Bajra has been used in the rural areas since long. People in the city ignored this grain for a long time. But now they are becoming aware of its various health benefits. Bajra takes time to digest so it gives the feeling of fullness. This makes it ideal for weight loss. This grain should be consumed in moderation and one should avoid its consumption during summers because it can cause digestive problems.
It is very healthy grain that contains iron, protein, fibre and phosphorous. It is a gluten-free grain. Magnesium improves the insulin response. That’s why bajra is good for diabetic patients. High fibre content in bajra helps to control diabetes and lose weight. Phytic acid, tannins and phenols – all these antioxidants help in preventing ageing and metabolic diseases such as heart disease, stroke and cancer.
Onion is an important ingredient in Indian cooking. It lends unique flavor to the food. It is a great anti oxidant. Onion boosts the immunity as well as keeps a check on your blood pressure.
Bajra onion and capsicum uttapam is very healthy. It is an easy recipe, provided you have prepared the batter beforehand. You can have it at breakfast or have it as a snack during any time of the day.
- 1/4 cup Bajra (Pearl millet)
- 1 Capsicum (finely chopped)
- 1 Onion (finely chopped)
- 1/2 cup Rice
- 3/4 cup Urad Dal (black lentil)
- 1-2 Green Chilies (finely chopped)
- 4 tbsp oil
- Salt as per your taste
- Soak bajra overnight or for eight hours.
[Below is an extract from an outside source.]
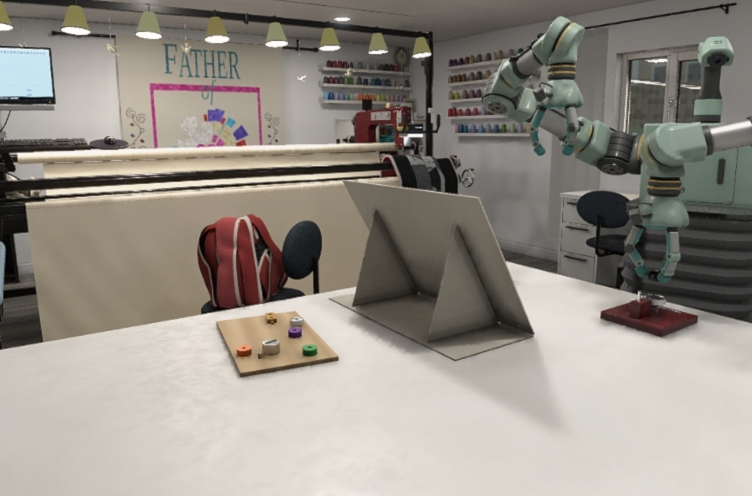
- Cook bajra in pressure cooker till 5 whistles. Make sure that the bajra is fully immersed in water. Drain excess water and keep bajra aside.
- Wash rice and urad dal separately. Soak them in different bowls for about 4-5 hours.
- Blend urad dal and rice in a mixer using ¾ cup of water. Make it a smooth paste having thick consistency.
- Add cooked bajra, green chilies, salt and ¼ cup of water to this batter and mix it well.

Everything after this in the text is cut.